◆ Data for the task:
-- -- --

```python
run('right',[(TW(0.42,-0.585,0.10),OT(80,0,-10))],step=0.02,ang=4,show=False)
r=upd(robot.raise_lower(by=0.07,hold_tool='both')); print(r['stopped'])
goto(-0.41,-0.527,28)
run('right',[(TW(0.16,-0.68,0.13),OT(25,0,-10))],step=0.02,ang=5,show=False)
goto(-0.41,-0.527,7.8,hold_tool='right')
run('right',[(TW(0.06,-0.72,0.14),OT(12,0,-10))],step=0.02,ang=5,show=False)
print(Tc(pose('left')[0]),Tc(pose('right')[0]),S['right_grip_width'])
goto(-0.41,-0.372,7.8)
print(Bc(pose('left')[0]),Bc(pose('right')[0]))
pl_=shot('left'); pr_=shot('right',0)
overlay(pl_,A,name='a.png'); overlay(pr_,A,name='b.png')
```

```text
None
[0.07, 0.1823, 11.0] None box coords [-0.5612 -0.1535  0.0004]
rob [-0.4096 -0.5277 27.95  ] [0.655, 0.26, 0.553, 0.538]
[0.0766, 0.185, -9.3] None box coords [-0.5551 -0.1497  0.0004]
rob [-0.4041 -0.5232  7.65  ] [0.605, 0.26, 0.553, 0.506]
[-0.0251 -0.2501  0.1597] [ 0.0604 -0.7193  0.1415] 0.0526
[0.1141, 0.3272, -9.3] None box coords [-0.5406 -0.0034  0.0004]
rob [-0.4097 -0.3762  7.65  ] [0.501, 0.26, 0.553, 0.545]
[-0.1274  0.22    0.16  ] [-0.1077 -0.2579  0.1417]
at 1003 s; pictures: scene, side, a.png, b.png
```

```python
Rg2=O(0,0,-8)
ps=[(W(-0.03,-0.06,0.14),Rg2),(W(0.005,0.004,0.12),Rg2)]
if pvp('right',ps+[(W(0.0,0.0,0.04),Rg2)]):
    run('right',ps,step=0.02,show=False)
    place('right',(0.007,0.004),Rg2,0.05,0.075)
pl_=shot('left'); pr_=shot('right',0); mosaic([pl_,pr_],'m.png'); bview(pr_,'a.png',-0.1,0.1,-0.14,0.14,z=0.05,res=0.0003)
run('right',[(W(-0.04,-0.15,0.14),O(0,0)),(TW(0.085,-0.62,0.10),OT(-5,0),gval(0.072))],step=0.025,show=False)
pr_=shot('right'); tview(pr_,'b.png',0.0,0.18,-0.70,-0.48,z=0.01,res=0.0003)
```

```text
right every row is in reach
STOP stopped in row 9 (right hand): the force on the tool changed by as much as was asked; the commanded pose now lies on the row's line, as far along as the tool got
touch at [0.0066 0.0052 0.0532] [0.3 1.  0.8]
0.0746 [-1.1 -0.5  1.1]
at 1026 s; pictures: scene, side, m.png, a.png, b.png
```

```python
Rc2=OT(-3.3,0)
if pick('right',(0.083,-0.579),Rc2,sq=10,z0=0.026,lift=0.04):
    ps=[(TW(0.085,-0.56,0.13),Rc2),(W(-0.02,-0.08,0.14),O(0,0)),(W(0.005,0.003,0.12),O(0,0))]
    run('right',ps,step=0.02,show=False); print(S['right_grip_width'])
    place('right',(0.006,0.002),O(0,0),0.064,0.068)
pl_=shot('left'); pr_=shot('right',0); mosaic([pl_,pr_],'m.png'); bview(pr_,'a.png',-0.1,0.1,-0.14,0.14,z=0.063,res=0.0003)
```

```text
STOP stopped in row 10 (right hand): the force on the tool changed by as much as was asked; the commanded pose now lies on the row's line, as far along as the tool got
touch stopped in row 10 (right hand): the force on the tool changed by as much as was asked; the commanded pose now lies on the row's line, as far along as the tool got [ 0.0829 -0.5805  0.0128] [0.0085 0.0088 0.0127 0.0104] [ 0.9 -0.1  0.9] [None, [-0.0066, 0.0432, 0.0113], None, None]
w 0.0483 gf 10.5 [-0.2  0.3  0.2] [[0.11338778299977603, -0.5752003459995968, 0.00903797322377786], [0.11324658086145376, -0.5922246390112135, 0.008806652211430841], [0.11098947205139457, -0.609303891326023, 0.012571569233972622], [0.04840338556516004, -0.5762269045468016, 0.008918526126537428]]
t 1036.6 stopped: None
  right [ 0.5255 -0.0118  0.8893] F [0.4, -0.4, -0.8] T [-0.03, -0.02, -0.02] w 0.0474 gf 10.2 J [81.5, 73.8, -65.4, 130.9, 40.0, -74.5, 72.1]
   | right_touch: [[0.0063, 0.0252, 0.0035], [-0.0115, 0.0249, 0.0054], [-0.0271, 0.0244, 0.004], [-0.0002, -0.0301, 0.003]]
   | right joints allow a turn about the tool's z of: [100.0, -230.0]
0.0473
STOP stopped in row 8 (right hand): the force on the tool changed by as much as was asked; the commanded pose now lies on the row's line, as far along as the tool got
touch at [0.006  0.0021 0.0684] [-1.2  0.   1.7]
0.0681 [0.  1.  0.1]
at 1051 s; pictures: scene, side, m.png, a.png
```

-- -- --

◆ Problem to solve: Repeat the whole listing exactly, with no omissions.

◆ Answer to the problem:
```python
run('right',[(TW(0.42,-0.585,0.10),OT(80,0,-10))],step=0.02,ang=4,show=False)
r=upd(robot.raise_lower(by=0.07,hold_tool='both')); print(r['stopped'])
goto(-0.41,-0.527,28)
run('right',[(TW(0.16,-0.68,0.13),OT(25,0,-10))],step=0.02,ang=5,show=False)
goto(-0.41,-0.527,7.8,hold_tool='right')
run('right',[(TW(0.06,-0.72,0.14),OT(12,0,-10))],step=0.02,ang=5,show=False)
print(Tc(pose('left')[0]),Tc(pose('right')[0]),S['right_grip_width'])
goto(-0.41,-0.372,7.8)
print(Bc(pose('left')[0]),Bc(pose('right')[0]))
pl_=shot('left'); pr_=shot('right',0)
overlay(pl_,A,name='a.png'); overlay(pr_,A,name='b.png')
```

```text
None
[0.07, 0.1823, 11.0] None box coords [-0.5612 -0.1535  0.0004]
rob [-0.4096 -0.5277 27.95  ] [0.655, 0.26, 0.553, 0.538]
[0.0766, 0.185, -9.3] None box coords [-0.5551 -0.1497  0.0004]
rob [-0.4041 -0.5232  7.65  ] [0.605, 0.26, 0.553, 0.506]
[-0.0251 -0.2501  0.1597] [ 0.0604 -0.7193  0.1415] 0.0526
[0.1141, 0.3272, -9.3] None box coords [-0.5406 -0.0034  0.0004]
rob [-0.4097 -0.3762  7.65  ] [0.501, 0.26, 0.553, 0.545]
[-0.1274  0.22    0.16  ] [-0.1077 -0.2579  0.1417]
at 1003 s; pictures: scene, side, a.png, b.png
```

```python
Rg2=O(0,0,-8)
ps=[(W(-0.03,-0.06,0.14),Rg2),(W(0.005,0.004,0.12),Rg2)]
if pvp('right',ps+[(W(0.0,0.0,0.04),Rg2)]):
    run('right',ps,step=0.02,show=False)
    place('right',(0.007,0.004),Rg2,0.05,0.075)
pl_=shot('left'); pr_=shot('right',0); mosaic([pl_,pr_],'m.png'); bview(pr_,'a.png',-0.1,0.1,-0.14,0.14,z=0.05,res=0.0003)
run('right',[(W(-0.04,-0.15,0.14),O(0,0)),(TW(0.085,-0.62,0.10),OT(-5,0),gval(0.072))],step=0.025,show=False)
pr_=shot('right'); tview(pr_,'b.png',0.0,0.18,-0.70,-0.48,z=0.01,res=0.0003)
```

```text
right every row is in reach
STOP stopped in row 9 (right hand): the force on the tool changed by as much as was asked; the commanded pose now lies on the row's line, as far along as the tool got
touch at [0.0066 0.0052 0.0532] [0.3 1.  0.8]
0.0746 [-1.1 -0.5  1.1]
at 1026 s; pictures: scene, side, m.png, a.png, b.png
```

```python
Rc2=OT(-3.3,0)
if pick('right',(0.083,-0.579),Rc2,sq=10,z0=0.026,lift=0.04):
    ps=[(TW(0.085,-0.56,0.13),Rc2),(W(-0.02,-0.08,0.14),O(0,0)),(W(0.005,0.003,0.12),O(0,0))]
    run('right',ps,step=0.02,show=False); print(S['right_grip_width'])
    place('right',(0.006,0.002),O(0,0),0.064,0.068)
pl_=shot('left'); pr_=shot('right',0); mosaic([pl_,pr_],'m.png'); bview(pr_,'a.png',-0.1,0.1,-0.14,0.14,z=0.063,res=0.0003)
```

```text
STOP stopped in row 10 (right hand): the force on the tool changed by as much as was asked; the commanded pose now lies on the row's line, as far along as the tool got
touch stopped in row 10 (right hand): the force on the tool changed by as much as was asked; the commanded pose now lies on the row's line, as far along as the tool got [ 0.0829 -0.5805  0.0128] [0.0085 0.0088 0.0127 0.0104] [ 0.9 -0.1  0.9] [None, [-0.0066, 0.0432, 0.0113], None, None]
w 0.0483 gf 10.5 [-0.2  0.3  0.2] [[0.11338778299977603, -0.5752003459995968, 0.00903797322377786], [0.11324658086145376, -0.5922246390112135, 0.008806652211430841], [0.11098947205139457, -0.609303891326023, 0.012571569233972622], [0.04840338556516004, -0.5762269045468016, 0.008918526126537428]]
t 1036.6 stopped: None
  right [ 0.5255 -0.0118  0.8893] F [0.4, -0.4, -0.8] T [-0.03, -0.02, -0.02] w 0.0474 gf 10.2 J [81.5, 73.8, -65.4, 130.9, 40.0, -74.5, 72.1]
   | right_touch: [[0.0063, 0.0252, 0.0035], [-0.0115, 0.0249, 0.0054], [-0.0271, 0.0244, 0.004], [-0.0002, -0.0301, 0.003]]
   | right joints allow a turn about the tool's z of: [100.0, -230.0]
0.0473
STOP stopped in row 8 (right hand): the force on the tool changed by as much as was asked; the commanded pose now lies on the row's line, as far along as the tool got
touch at [0.006  0.0021 0.0684] [-1.2  0.   1.7]
0.0681 [0.  1.  0.1]
at 1051 s; pictures: scene, side, m.png, a.png
```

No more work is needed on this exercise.